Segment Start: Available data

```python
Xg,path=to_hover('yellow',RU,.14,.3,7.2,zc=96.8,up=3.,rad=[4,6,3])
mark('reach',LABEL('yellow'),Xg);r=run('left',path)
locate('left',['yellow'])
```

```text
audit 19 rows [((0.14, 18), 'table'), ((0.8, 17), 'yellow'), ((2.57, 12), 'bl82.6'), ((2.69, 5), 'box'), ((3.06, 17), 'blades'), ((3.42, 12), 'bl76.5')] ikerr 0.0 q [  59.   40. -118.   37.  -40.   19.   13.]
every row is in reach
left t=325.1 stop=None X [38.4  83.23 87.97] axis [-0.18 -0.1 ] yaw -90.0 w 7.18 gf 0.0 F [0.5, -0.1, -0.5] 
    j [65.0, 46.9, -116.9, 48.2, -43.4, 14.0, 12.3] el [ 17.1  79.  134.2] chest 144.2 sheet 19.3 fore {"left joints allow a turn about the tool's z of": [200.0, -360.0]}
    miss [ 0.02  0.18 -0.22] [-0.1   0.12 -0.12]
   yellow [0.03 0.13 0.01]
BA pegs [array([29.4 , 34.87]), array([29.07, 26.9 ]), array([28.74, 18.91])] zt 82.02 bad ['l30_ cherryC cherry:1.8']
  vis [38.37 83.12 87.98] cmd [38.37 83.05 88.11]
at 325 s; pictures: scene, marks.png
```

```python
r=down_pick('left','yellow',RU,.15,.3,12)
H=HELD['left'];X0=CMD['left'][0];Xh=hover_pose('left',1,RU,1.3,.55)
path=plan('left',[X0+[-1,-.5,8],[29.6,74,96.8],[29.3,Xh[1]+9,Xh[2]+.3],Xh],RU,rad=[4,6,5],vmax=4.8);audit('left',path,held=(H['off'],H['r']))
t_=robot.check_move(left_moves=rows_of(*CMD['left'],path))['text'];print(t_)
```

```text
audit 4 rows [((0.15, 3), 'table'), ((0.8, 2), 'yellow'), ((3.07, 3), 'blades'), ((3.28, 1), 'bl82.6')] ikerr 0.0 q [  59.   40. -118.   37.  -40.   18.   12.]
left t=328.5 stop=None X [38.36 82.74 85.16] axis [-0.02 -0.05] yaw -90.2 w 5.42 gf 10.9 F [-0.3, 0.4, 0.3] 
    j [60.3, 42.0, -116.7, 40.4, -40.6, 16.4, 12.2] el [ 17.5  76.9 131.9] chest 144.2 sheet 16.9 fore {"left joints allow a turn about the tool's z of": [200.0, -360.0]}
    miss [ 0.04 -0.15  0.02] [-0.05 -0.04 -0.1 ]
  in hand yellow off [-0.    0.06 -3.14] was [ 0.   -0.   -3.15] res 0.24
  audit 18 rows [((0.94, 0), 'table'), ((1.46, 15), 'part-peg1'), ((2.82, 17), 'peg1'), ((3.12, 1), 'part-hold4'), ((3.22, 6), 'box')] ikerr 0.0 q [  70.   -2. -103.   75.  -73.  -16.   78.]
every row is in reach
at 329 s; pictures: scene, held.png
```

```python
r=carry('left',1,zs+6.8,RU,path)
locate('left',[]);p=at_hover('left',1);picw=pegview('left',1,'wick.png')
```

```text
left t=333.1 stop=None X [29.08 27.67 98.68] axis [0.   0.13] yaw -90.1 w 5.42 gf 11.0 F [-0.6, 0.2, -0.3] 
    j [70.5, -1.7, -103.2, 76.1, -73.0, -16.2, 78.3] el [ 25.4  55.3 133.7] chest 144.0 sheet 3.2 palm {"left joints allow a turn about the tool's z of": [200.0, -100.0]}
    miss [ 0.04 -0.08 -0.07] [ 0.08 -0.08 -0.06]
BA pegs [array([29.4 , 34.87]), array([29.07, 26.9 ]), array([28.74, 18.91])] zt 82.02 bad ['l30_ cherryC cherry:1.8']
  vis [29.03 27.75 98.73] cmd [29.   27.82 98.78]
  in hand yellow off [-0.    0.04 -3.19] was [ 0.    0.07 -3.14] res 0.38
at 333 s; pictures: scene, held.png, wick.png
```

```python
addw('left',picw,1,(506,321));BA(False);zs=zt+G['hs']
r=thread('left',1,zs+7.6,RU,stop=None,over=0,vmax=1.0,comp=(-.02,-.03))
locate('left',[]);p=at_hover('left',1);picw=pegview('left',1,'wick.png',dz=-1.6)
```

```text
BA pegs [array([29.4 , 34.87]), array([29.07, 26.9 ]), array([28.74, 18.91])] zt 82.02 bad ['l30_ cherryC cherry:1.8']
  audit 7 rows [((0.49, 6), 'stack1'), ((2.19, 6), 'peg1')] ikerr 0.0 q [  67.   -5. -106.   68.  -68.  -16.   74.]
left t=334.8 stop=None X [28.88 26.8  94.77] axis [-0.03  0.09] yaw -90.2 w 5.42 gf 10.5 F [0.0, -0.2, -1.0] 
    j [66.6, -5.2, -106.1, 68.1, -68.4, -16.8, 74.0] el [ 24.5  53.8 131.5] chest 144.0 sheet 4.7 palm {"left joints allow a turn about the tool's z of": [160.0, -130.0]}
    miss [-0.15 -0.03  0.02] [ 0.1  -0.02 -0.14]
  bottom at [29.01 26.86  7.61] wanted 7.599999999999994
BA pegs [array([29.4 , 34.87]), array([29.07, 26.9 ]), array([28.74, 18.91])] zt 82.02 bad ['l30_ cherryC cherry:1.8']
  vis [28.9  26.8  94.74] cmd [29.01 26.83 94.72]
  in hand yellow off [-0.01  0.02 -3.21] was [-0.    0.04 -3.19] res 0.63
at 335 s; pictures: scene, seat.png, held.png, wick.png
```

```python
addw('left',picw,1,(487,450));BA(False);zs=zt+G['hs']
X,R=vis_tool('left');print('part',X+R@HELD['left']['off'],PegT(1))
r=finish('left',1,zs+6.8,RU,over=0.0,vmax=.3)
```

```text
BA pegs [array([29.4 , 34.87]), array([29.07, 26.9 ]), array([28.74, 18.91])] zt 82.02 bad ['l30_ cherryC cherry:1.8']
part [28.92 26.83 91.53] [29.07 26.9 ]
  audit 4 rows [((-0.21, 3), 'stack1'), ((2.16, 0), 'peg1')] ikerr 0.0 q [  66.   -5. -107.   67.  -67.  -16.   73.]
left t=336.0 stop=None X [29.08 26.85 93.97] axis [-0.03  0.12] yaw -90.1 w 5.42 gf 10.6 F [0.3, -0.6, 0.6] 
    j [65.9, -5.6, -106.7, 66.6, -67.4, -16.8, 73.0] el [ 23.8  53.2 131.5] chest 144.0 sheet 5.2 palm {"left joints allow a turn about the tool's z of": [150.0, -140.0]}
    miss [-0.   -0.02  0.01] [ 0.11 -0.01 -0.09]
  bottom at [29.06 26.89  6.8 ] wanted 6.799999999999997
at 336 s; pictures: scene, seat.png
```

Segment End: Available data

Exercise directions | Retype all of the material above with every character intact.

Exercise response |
```python
Xg,path=to_hover('yellow',RU,.14,.3,7.2,zc=96.8,up=3.,rad=[4,6,3])
mark('reach',LABEL('yellow'),Xg);r=run('left',path)
locate('left',['yellow'])
```

```text
audit 19 rows [((0.14, 18), 'table'), ((0.8, 17), 'yellow'), ((2.57, 12), 'bl82.6'), ((2.69, 5), 'box'), ((3.06, 17), 'blades'), ((3.42, 12), 'bl76.5')] ikerr 0.0 q [  59.   40. -118.   37.  -40.   19.   13.]
every row is in reach
left t=325.1 stop=None X [38.4  83.23 87.97] axis [-0.18 -0.1 ] yaw -90.0 w 7.18 gf 0.0 F [0.5, -0.1, -0.5] 
    j [65.0, 46.9, -116.9, 48.2, -43.4, 14.0, 12.3] el [ 17.1  79.  134.2] chest 144.2 sheet 19.3 fore {"left joints allow a turn about the tool's z of": [200.0, -360.0]}
    miss [ 0.02  0.18 -0.22] [-0.1   0.12 -0.12]
   yellow [0.03 0.13 0.01]
BA pegs [array([29.4 , 34.87]), array([29.07, 26.9 ]), array([28.74, 18.91])] zt 82.02 bad ['l30_ cherryC cherry:1.8']
  vis [38.37 83.12 87.98] cmd [38.37 83.05 88.11]
at 325 s; pictures: scene, marks.png
```

```python
r=down_pick('left','yellow',RU,.15,.3,12)
H=HELD['left'];X0=CMD['left'][0];Xh=hover_pose('left',1,RU,1.3,.55)
path=plan('left',[X0+[-1,-.5,8],[29.6,74,96.8],[29.3,Xh[1]+9,Xh[2]+.3],Xh],RU,rad=[4,6,5],vmax=4.8);audit('left',path,held=(H['off'],H['r']))
t_=robot.check_move(left_moves=rows_of(*CMD['left'],path))['text'];print(t_)
```

```text
audit 4 rows [((0.15, 3), 'table'), ((0.8, 2), 'yellow'), ((3.07, 3), 'blades'), ((3.28, 1), 'bl82.6')] ikerr 0.0 q [  59.   40. -118.   37.  -40.   18.   12.]
left t=328.5 stop=None X [38.36 82.74 85.16] axis [-0.02 -0.05] yaw -90.2 w 5.42 gf 10.9 F [-0.3, 0.4, 0.3] 
    j [60.3, 42.0, -116.7, 40.4, -40.6, 16.4, 12.2] el [ 17.5  76.9 131.9] chest 144.2 sheet 16.9 fore {"left joints allow a turn about the tool's z of": [200.0, -360.0]}
    miss [ 0.04 -0.15  0.02] [-0.05 -0.04 -0.1 ]
  in hand yellow off [-0.    0.06 -3.14] was [ 0.   -0.   -3.15] res 0.24
  audit 18 rows [((0.94, 0), 'table'), ((1.46, 15), 'part-peg1'), ((2.82, 17), 'peg1'), ((3.12, 1), 'part-hold4'), ((3.22, 6), 'box')] ikerr 0.0 q [  70.   -2. -103.   75.  -73.  -16.   78.]
every row is in reach
at 329 s; pictures: scene, held.png
```

```python
r=carry('left',1,zs+6.8,RU,path)
locate('left',[]);p=at_hover('left',1);picw=pegview('left',1,'wick.png')
```

```text
left t=333.1 stop=None X [29.08 27.67 98.68] axis [0.   0.13] yaw -90.1 w 5.42 gf 11.0 F [-0.6, 0.2, -0.3] 
    j [70.5, -1.7, -103.2, 76.1, -73.0, -16.2, 78.3] el [ 25.4  55.3 133.7] chest 144.0 sheet 3.2 palm {"left joints allow a turn about the tool's z of": [200.0, -100.0]}
    miss [ 0.04 -0.08 -0.07] [ 0.08 -0.08 -0.06]
BA pegs [array([29.4 , 34.87]), array([29.07, 26.9 ]), array([28.74, 18.91])] zt 82.02 bad ['l30_ cherryC cherry:1.8']
  vis [29.03 27.75 98.73] cmd [29.   27.82 98.78]
  in hand yellow off [-0.    0.04 -3.19] was [ 0.    0.07 -3.14] res 0.38
at 333 s; pictures: scene, held.png, wick.png
```

```python
addw('left',picw,1,(506,321));BA(False);zs=zt+G['hs']
r=thread('left',1,zs+7.6,RU,stop=None,over=0,vmax=1.0,comp=(-.02,-.03))
locate('left',[]);p=at_hover('left',1);picw=pegview('left',1,'wick.png',dz=-1.6)
```

```text
BA pegs [array([29.4 , 34.87]), array([29.07, 26.9 ]), array([28.74, 18.91])] zt 82.02 bad ['l30_ cherryC cherry:1.8']
  audit 7 rows [((0.49, 6), 'stack1'), ((2.19, 6), 'peg1')] ikerr 0.0 q [  67.   -5. -106.   68.  -68.  -16.   74.]
left t=334.8 stop=None X [28.88 26.8  94.77] axis [-0.03  0.09] yaw -90.2 w 5.42 gf 10.5 F [0.0, -0.2, -1.0] 
    j [66.6, -5.2, -106.1, 68.1, -68.4, -16.8, 74.0] el [ 24.5  53.8 131.5] chest 144.0 sheet 4.7 palm {"left joints allow a turn about the tool's z of": [160.0, -130.0]}
    miss [-0.15 -0.03  0.02] [ 0.1  -0.02 -0.14]
  bottom at [29.01 26.86  7.61] wanted 7.599999999999994
BA pegs [array([29.4 , 34.87]), array([29.07, 26.9 ]), array([28.74, 18.91])] zt 82.02 bad ['l30_ cherryC cherry:1.8']
  vis [28.9  26.8  94.74] cmd [29.01 26.83 94.72]
  in hand yellow off [-0.01  0.02 -3.21] was [-0.    0.04 -3.19] res 0.63
at 335 s; pictures: scene, seat.png, held.png, wick.png
```

```python
addw('left',picw,1,(487,450));BA(False);zs=zt+G['hs']
X,R=vis_tool('left');print('part',X+R@HELD['left']['off'],PegT(1))
r=finish('left',1,zs+6.8,RU,over=0.0,vmax=.3)
```

```text
BA pegs [array([29.4 , 34.87]), array([29.07, 26.9 ]), array([28.74, 18.91])] zt 82.02 bad ['l30_ cherryC cherry:1.8']
part [28.92 26.83 91.53] [29.07 26.9 ]
  audit 4 rows [((-0.21, 3), 'stack1'), ((2.16, 0), 'peg1')] ikerr 0.0 q [  66.   -5. -107.   67.  -67.  -16.   73.]
left t=336.0 stop=None X [29.08 26.85 93.97] axis [-0.03  0.12] yaw -90.1 w 5.42 gf 10.6 F [0.3, -0.6, 0.6] 
    j [65.9, -5.6, -106.7, 66.6, -67.4, -16.8, 73.0] el [ 23.8  53.2 131.5] chest 144.0 sheet 5.2 palm {"left joints allow a turn about the tool's z of": [150.0, -140.0]}
    miss [-0.   -0.02  0.01] [ 0.11 -0.01 -0.09]
  bottom at [29.06 26.89  6.8 ] wanted 6.799999999999997
at 336 s; pictures: scene, seat.png
```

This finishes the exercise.